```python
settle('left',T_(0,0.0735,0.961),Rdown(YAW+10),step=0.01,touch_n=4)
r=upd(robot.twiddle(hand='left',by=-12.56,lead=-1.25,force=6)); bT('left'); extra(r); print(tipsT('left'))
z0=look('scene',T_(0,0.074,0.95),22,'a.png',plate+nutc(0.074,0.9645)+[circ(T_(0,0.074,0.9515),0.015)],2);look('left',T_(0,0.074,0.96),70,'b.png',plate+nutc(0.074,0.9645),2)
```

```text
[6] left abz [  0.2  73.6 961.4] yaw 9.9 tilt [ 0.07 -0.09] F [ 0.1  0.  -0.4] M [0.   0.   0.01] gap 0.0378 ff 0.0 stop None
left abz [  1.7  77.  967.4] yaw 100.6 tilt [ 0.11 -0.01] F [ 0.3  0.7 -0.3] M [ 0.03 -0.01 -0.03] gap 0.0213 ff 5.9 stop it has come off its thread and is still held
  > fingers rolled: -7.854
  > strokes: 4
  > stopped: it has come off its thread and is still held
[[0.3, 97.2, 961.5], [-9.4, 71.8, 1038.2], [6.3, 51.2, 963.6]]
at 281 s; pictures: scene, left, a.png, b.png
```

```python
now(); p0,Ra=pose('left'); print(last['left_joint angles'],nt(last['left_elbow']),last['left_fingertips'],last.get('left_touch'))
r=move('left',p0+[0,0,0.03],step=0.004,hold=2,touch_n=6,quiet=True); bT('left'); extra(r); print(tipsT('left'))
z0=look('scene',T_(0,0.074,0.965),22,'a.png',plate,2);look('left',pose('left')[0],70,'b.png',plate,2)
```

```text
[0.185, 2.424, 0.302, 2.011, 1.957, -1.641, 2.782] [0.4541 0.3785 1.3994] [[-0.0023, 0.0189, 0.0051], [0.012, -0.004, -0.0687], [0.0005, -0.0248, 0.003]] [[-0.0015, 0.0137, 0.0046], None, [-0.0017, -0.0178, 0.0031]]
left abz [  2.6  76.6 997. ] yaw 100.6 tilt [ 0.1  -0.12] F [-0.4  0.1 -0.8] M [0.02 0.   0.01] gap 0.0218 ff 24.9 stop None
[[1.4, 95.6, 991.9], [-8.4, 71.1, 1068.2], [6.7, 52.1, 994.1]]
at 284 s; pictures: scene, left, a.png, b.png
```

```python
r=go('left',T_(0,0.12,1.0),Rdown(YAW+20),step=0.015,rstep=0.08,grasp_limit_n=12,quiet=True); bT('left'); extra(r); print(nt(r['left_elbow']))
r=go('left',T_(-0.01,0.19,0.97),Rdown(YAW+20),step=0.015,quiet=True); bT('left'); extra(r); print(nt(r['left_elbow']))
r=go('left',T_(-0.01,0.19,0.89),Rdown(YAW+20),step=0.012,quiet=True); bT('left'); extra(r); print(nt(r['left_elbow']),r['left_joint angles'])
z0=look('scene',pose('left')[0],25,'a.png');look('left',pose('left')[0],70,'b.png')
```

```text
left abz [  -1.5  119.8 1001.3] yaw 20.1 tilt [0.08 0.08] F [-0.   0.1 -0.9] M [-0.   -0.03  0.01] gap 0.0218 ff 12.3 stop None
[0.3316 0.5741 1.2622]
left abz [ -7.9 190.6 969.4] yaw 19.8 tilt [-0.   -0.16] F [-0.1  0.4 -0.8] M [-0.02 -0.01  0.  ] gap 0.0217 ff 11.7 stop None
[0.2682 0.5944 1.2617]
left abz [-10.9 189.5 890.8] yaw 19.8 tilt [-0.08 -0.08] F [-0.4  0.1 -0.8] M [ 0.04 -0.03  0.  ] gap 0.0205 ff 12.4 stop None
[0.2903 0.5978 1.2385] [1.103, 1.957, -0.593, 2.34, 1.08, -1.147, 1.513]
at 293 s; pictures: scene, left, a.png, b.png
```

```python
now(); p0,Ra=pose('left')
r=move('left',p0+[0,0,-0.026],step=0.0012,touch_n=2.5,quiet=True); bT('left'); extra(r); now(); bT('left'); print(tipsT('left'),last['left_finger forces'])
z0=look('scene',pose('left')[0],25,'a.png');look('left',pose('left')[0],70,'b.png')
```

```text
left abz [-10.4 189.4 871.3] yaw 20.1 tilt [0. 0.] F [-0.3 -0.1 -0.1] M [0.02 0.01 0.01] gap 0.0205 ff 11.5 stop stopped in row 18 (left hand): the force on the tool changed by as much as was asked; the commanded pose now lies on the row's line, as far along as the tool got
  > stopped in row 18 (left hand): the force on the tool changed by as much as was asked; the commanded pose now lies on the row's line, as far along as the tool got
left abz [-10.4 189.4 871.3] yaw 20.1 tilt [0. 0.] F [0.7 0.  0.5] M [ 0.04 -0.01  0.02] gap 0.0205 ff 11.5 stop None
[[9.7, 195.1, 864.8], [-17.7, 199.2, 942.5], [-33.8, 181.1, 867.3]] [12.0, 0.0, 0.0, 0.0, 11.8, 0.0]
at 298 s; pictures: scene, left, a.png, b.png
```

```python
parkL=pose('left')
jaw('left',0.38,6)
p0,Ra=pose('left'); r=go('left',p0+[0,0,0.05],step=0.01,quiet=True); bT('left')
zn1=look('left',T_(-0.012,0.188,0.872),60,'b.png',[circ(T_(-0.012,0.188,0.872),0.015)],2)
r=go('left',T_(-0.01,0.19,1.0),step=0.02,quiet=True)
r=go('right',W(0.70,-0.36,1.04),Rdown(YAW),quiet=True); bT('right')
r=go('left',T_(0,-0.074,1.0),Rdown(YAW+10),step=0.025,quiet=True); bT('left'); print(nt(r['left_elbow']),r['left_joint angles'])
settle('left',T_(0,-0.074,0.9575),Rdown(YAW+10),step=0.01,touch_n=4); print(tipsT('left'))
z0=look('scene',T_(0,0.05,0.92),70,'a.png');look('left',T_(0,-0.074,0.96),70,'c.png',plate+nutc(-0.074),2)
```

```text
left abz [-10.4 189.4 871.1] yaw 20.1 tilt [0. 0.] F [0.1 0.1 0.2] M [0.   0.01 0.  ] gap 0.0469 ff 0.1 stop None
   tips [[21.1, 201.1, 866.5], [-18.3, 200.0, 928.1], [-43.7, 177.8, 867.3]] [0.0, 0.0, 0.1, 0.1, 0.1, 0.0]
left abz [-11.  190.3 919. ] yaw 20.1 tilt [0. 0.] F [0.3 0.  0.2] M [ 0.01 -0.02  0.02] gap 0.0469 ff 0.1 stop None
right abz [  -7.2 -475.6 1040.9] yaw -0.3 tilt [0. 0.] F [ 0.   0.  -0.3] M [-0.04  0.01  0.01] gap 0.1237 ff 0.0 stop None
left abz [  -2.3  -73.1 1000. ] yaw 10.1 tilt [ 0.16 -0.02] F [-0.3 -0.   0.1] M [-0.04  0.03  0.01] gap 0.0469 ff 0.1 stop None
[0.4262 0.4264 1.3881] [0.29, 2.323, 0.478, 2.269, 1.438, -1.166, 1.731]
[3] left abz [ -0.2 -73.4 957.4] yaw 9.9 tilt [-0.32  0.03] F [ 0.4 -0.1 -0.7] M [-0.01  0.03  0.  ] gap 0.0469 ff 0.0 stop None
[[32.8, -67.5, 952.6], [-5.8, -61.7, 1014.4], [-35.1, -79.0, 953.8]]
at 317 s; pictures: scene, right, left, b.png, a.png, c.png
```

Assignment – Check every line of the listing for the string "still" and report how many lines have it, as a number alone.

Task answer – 2